New VEDP Chief Brings Workforce Training Credibility

Steven Moret, Louisiana's economic development and workforce training guru

Steven Moret married economic development and workforce training in Louisiana. Photo credit: The Advocate

Steven Moret, an economic development executive from Louisiana, has been selected to run the Virginia Economic Development Partnership (VEDP) on the strength of his track record of attracting private investment to Louisiana by building one of the most respected workforce training programs in the country.

The VEDP board approved the hire in a special meeting yesterday against the backdrop of a devastating report by the Joint Legislative Audit and Review Commission (JLARC), which charged that VEDP suffered from “systemic deficiencies” in administration and management.

Moret, selected from among six finalists after a nationwide search, will receive a base salary of 340,000 with benefits and, he would be eligible for an annual incentive bonus up to 15% tied to performance. He has strong family connections to Virginia. His mother lives in Richmond, and his in-laws are planning to move to the city.

Among all of Virginia’s economic development programs, VEDP is the most important. VEDP itself administers a $27 million budget, and it is influential in dispensing tens of millions of dollars more in incentives through the Commonwealth’s Opportunity Fund.

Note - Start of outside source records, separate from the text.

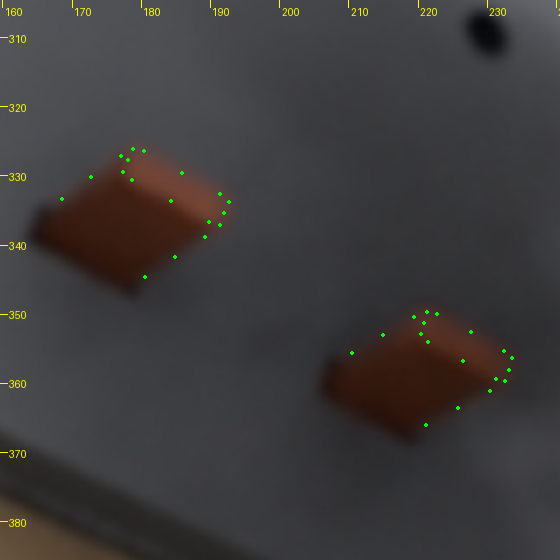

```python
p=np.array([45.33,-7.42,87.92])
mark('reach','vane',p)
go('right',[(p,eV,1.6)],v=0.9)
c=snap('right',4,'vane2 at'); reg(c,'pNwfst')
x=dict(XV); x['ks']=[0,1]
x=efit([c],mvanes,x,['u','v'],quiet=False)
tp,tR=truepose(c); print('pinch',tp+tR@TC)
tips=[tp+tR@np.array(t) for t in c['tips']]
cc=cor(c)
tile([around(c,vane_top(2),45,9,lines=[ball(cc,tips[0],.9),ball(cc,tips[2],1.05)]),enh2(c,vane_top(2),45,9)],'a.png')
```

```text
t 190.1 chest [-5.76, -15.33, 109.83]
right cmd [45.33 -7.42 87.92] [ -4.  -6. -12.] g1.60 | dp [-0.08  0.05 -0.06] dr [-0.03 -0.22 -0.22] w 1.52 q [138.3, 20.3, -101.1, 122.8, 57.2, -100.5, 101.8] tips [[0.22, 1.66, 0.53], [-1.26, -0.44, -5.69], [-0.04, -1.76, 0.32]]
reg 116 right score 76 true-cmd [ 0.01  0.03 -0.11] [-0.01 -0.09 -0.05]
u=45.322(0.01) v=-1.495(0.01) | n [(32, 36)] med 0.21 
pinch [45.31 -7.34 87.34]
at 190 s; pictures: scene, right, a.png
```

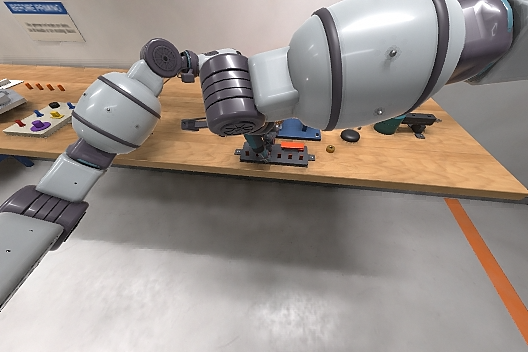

In an interview with Virginia Business, VEDP Chairman Dan Clemente explained the board’s rationale behind the pick:

Clemente said that hiring a new, highly qualified leader will help shepherd through changes resulting from JLARC’s review. Saying that he had consulted with legislative leaders before calling Monday’s meeting, Clemente noted that Moret was hired to head up Louisiana’s economic development efforts in 2009 under conditions similar to those facing VEDP today. “He came in and straightened that out and brought in billions in new capital investment, “ Clemente said.

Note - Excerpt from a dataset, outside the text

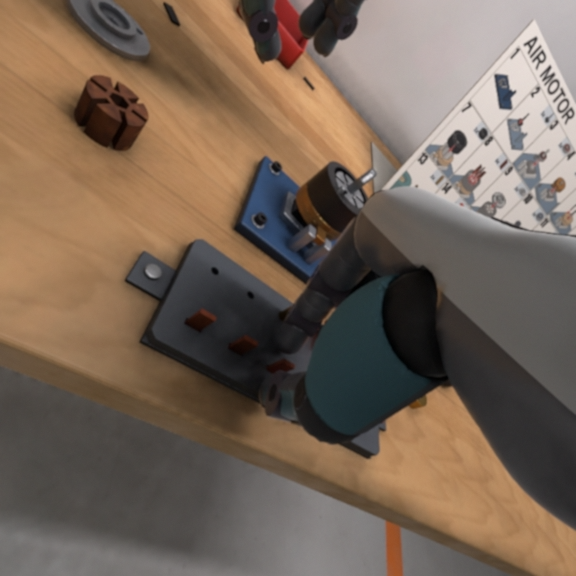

What really impressed him, Clemente added, is that Moret traveled to Georgia to study its workforce development initiative, developing a similar model in Louisiana called FastStart. “He hired the No. 2 guy in Georgia and brought him to Louisiana to make the program work,” Clemente said. “He’s good at executing ideas.”

Clemente said Moret —who was not present at Monday’s meeting — has read JLARC’s 132-page report. “He looked at it and said, ‘Dan, this is all administrative. I can take care of it. ’” Clemente said Moret wanted to come to Virginia because “ ‘your location draws Fortune 500 companies, and that creates a lot of opportunities for me.’ ”

Bacon’s bottom line: Moret seems like a promising choice for the job, and it will be interesting to see where he takes VEDP. An experienced executive should be able to address the managerial issues raised by JLARC. Of greater import will be his ability to connect corporate recruitment with workforce development.

The number one driver behind corporate investment today is gaining access to a skilled workforce. As we have blogged on Bacon’s Rebellion repeatedly, tens of thousands of jobs across the state are going unfilled because of the inability of existing employers to find employees with the necessary qualifications. Needless to say, staffing is an issue to out-of-state company considering an investment in Virginia as well. The skills gap tells us that a massive disconnect has developed between the workforce, employers and the educational/ training institutions that impart needed skills.

Since 1965, the Virginia Jobs Investment Program (VJIP) has provided training to companies creating new jobs. That program has undergone considerable bureaucratic turmoil over the past 20 years, shuffling in whole or in part between the old Department of Economic Development, the Department of Business Assistance, the Department of Small Business and Supplier Diversity, and then back to VEDP, according to a 2014 VEDP presentation.

Between 2010 and 2014, the program shrank from 16 operational and support personnel to six. In other words, while Louisiana was building a best-in-class workforce development initiative, it appears that Virginia was decimating its own program.

From a philosophical perspective, investment incentives such as special subsidies and tax breaks smack of corporate welfare. The beneficiaries are corporations, often highly profitable ones. There is no moral justification for such transfer payments, only the practical justification of bribing an out-of-state company to locate in Virginia. By contrast, workforce training benefits both the corporation and the employees benefiting from the training. While some such skills imparted in highly tailored training programs may be company-specific, employees often acquire skills they can apply elsewhere. Viewed another way, workforce training is an investment in Virginians, not out-of-state corporations with no demonstrated long-term commitment to the state.

Given a choice between bribing companies with subsidies and tax breaks or subsidizing their workforce training, I would choose training in a heartbeat. Indeed, if one of Mr. Moret’s priorities is to recreate his Louisiana workforce-training success here in Virginia, I would suggest that the General Assembly could provide him with all the money he needs from the Commonwealth’s Opportunity Fund.